The first D-21 was completed in the spring of 1964 by Lockheed. After four more months of checkouts and static tests, the aircraft was shipped to Groom Lake and reassembled. It was to be carried by a two-seat derivative of the A-12, designated the "M-21". When the D-21/M-21 reached the launch point, The first step would be to blow off the D-21's inlet and exhaust covers. With the D-21/M-21 at the correct speed and altitude, the LCO would start the ramjet and the other systems of the D-21. With the D-21's systems activated and running, and the launch aircraft at the correct point, the M-21 would begin a slight pushover, the LCO would push a final button, and the D-21 would come off the pylon".[33]
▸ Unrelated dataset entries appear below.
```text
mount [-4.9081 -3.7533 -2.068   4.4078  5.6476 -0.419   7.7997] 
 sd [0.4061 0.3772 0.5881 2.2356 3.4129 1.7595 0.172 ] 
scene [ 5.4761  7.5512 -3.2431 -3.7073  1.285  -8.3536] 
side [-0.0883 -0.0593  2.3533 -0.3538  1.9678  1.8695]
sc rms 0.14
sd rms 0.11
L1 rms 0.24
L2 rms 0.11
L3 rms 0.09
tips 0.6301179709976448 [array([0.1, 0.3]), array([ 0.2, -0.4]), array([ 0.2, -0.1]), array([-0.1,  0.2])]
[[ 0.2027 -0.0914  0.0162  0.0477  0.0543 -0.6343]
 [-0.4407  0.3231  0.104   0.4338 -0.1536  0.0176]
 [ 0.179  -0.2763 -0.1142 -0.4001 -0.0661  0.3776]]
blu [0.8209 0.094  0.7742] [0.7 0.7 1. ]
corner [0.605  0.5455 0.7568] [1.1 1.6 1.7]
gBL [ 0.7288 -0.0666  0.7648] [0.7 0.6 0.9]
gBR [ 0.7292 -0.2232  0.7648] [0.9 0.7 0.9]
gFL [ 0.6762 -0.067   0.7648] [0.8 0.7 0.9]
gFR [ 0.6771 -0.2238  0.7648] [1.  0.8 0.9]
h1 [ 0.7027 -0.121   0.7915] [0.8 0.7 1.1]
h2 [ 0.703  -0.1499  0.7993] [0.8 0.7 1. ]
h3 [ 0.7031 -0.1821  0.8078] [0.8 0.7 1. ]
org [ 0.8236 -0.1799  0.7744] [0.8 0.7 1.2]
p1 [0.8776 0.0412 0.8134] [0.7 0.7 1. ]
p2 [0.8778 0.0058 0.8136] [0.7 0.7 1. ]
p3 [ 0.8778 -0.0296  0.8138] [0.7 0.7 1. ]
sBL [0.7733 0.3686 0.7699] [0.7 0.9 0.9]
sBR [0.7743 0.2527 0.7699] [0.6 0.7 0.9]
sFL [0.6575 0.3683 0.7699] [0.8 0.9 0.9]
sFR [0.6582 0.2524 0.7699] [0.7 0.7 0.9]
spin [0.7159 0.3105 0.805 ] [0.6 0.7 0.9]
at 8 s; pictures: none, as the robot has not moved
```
Difficulties were addressed throughout 1964 and 1965 at Groom Lake with various technical issues. Captive flights showed unforeseen aerodynamic difficulties. By late January 1966, more than a year after the first captive flight, everything seemed ready. The first D-21 launch was made on 5 March 1966 with a successful flight, with the D-21 flying 120 miles with limited fuel. A second D-12 flight was successful in April 1966 with the drone flying 1,200 miles, reaching Mach 3.3 and 90,000 feet. An accident on 30 July 1966 with a fully fueled D-21, on a planned checkout flight suffered from a non-start of the drone after its separation, causing it to collide with the M-21 launch aircraft. The two crewmen ejected and landed in the ocean 150 miles offshore. One crew member was picked up by a helicopter, but the other, having survived the aircraft breakup and ejection, drowned when sea water entered his pressure suit. Kelly Johnson personally cancelled the entire program, having had serious doubts from the start of the feasibility. A number of D-21s had already been produced, and rather than scrapping the whole effort, Johnson again proposed to the Air Force that they be launched from a B-52H bomber.[33]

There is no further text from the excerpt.